Friday, February 4, 2000

by ROBYN BLUMNER

In the 1950s, employers spooked by the Red Menace instituted mandatory loyalty oaths, forcing employees to forswear any ties to communism. In the 1990s, the drug scourge had replaced communism as the great looming societal threat, and the pee-in-a-cup employee drug screen became de rigueur.

But the march of time has a way of exposing baseless hysteria. Just as the loyalty oath has been shelved as an overblown reaction to the Cold War, so will the drug test soon become an abandoned relic of the war on drugs. While drug testing exploded during the past decade, with the rate of major U.S. companies engaging in it rising from 21 percent in 1987 to 81 percent in 1996, there are compelling reasons why drug testing in corporate America has plateaued and may be starting to decline.

Primary among them is that the need for massive drug screening was based on junk science to begin with, a fact that is becoming self-evident to cost-conscious human resources departments.

We've all heard the statistics: Drug-abusing employees cause $100 billion in lost productivity. Workers who use drugs have 2.5 times more absences, are 3.6 times more likely to have an accident in the workplace and are five times more likely to file a claim for worker compensation.
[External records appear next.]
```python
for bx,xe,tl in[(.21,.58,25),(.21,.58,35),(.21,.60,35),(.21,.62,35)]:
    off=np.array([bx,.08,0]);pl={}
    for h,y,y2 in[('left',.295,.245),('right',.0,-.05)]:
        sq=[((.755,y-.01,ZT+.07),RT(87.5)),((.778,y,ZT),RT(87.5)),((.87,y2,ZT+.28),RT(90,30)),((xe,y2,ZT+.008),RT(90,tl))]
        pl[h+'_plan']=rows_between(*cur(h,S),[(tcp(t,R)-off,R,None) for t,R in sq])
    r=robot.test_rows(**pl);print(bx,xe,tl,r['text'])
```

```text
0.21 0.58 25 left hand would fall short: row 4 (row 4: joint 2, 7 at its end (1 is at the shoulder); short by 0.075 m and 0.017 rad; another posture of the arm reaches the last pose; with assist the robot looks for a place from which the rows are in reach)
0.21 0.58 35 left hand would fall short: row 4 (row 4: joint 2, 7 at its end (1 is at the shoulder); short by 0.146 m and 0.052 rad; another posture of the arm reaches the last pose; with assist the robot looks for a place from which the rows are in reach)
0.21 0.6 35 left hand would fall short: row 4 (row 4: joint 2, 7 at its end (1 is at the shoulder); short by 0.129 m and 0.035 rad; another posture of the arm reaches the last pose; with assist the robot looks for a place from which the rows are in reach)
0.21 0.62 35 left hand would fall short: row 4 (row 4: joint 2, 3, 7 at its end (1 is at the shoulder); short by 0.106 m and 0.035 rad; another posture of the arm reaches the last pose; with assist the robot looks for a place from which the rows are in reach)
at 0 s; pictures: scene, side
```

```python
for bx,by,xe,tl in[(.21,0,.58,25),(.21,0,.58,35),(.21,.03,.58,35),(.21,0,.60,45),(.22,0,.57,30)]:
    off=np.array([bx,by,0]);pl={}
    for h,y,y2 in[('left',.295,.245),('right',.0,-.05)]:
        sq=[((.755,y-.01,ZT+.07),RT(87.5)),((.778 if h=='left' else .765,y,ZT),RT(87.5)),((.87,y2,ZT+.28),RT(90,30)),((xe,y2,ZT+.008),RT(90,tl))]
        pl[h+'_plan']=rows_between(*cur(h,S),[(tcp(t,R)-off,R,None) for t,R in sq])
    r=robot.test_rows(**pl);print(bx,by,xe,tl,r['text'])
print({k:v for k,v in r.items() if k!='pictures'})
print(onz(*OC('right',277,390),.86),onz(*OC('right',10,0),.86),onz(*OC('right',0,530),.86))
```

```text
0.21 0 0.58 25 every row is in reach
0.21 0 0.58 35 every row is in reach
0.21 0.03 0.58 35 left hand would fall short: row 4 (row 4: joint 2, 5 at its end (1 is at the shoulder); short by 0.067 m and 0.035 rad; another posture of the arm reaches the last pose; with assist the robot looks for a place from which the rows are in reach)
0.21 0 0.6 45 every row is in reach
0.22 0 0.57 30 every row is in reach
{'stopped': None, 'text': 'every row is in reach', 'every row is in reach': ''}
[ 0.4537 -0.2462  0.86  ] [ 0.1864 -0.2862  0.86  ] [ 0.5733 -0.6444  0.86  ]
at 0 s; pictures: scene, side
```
These facts and figures appear to directly impact the bottom line. Ignoring such a serious drag on the workplace would be irresponsible. So businesses bought in big time-to the tune of $300 million per year for drug-testing programs alone.

The problem is, the facts are fiction.

A report by the American Civil Liberties Union investigating the derivation of the numbers exposes the anatomy of a lie. The lost productivity figures that government officials and the drug-testing industry waved around to pronounce a crisis were based on little more than wishful thinking.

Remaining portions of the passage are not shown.